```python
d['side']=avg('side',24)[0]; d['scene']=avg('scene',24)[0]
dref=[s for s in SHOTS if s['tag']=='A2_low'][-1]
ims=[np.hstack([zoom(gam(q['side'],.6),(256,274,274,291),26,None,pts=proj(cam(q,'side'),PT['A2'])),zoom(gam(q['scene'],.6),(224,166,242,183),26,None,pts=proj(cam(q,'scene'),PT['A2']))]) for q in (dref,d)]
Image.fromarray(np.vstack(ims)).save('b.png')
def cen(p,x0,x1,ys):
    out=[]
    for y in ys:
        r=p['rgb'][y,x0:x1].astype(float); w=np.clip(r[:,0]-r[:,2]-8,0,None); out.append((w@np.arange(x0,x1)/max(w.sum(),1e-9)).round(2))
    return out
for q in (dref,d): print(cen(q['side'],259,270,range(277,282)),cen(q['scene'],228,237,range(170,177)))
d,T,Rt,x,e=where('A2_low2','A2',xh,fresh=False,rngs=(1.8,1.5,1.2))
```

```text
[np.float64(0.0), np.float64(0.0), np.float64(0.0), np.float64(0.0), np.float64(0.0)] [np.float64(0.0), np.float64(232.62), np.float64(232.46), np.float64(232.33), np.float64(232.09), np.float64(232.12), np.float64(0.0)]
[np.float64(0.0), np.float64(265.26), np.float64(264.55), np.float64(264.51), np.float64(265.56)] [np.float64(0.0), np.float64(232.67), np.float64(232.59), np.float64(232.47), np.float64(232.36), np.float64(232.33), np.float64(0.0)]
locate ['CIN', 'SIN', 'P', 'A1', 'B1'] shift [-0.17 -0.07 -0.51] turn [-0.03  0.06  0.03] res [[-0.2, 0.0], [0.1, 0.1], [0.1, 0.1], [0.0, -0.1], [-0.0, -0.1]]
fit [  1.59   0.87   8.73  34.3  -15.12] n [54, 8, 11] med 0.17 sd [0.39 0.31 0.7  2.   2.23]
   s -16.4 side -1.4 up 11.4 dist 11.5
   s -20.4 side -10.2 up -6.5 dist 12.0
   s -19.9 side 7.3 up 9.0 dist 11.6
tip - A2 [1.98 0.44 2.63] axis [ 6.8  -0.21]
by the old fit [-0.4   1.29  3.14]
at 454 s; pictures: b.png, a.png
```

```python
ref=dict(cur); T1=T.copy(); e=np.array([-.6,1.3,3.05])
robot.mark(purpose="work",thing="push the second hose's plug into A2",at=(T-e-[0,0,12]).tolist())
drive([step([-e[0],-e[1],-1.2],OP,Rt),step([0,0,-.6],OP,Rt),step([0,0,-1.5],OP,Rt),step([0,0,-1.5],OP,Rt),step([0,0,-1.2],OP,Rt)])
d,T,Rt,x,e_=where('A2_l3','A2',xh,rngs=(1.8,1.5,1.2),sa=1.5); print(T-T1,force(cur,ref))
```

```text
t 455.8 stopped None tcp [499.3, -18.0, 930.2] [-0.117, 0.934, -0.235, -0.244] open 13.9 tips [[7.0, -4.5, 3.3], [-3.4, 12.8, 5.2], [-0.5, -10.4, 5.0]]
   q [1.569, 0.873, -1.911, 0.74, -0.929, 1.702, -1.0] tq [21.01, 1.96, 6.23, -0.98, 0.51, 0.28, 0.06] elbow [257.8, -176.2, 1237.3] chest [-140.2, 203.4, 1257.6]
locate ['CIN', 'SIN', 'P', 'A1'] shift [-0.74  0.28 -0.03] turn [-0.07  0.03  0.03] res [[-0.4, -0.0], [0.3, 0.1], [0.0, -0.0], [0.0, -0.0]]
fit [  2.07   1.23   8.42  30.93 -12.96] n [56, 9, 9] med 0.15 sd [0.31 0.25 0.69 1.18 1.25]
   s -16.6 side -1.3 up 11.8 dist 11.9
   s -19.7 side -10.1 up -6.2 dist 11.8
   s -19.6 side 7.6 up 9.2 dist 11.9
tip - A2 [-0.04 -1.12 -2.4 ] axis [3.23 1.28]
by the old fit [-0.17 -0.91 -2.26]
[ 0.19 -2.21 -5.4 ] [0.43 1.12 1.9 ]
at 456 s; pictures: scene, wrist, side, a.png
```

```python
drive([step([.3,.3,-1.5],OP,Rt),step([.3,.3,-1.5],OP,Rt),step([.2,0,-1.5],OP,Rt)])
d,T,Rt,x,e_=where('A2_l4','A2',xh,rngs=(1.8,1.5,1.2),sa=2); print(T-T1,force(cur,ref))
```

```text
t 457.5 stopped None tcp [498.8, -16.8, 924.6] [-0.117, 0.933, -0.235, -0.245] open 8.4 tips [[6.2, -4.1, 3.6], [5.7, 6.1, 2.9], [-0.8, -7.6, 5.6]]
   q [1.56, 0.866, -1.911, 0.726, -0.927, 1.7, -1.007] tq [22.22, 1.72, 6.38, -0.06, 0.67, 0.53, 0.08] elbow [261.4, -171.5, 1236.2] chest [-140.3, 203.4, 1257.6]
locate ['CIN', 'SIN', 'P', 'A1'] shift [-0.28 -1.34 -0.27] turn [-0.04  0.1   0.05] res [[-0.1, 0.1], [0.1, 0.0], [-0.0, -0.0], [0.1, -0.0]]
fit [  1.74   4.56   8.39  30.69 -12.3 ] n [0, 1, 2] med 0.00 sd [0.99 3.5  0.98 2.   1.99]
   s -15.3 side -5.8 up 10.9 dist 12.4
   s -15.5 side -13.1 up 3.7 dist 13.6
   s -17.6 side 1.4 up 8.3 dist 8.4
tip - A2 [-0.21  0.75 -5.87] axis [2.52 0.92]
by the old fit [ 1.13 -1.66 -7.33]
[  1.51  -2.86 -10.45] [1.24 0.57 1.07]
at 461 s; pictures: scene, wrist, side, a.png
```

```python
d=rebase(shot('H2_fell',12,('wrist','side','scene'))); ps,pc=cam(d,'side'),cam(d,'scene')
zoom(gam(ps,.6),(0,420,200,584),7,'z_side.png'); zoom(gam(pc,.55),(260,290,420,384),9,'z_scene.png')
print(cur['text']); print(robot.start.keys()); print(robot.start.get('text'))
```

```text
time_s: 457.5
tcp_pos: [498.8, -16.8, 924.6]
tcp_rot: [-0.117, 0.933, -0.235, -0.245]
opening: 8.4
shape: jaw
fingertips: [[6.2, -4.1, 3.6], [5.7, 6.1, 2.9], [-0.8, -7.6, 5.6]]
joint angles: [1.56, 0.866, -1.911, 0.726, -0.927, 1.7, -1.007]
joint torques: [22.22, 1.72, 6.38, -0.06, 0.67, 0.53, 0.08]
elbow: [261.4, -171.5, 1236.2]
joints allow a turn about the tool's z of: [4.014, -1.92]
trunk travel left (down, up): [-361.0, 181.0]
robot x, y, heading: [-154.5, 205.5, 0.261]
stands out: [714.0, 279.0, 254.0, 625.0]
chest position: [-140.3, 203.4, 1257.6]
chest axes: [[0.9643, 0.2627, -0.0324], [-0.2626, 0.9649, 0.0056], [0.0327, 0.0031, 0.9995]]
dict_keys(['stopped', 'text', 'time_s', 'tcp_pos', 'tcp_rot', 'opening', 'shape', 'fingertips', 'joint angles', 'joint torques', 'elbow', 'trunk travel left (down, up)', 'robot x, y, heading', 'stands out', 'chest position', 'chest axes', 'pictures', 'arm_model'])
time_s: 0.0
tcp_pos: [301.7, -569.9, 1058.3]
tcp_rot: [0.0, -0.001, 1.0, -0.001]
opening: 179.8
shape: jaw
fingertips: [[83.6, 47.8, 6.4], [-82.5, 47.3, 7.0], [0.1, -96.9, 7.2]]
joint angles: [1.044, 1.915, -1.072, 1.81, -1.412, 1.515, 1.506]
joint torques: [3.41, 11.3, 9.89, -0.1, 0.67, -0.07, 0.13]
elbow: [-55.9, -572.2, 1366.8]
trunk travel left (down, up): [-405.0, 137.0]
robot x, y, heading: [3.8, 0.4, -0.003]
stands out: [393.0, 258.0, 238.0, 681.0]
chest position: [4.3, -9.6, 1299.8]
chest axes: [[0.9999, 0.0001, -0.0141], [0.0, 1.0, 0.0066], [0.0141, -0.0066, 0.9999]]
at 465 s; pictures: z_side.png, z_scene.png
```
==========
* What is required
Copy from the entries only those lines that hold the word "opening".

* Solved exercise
opening: 8.4
dict_keys(['stopped', 'text', 'time_s', 'tcp_pos', 'tcp_rot', 'opening', 'shape', 'fingertips', 'joint angles', 'joint torques', 'elbow', 'trunk travel left (down, up)', 'robot x, y, heading', 'stands out', 'chest position', 'chest axes', 'pictures', 'arm_model'])
opening: 179.8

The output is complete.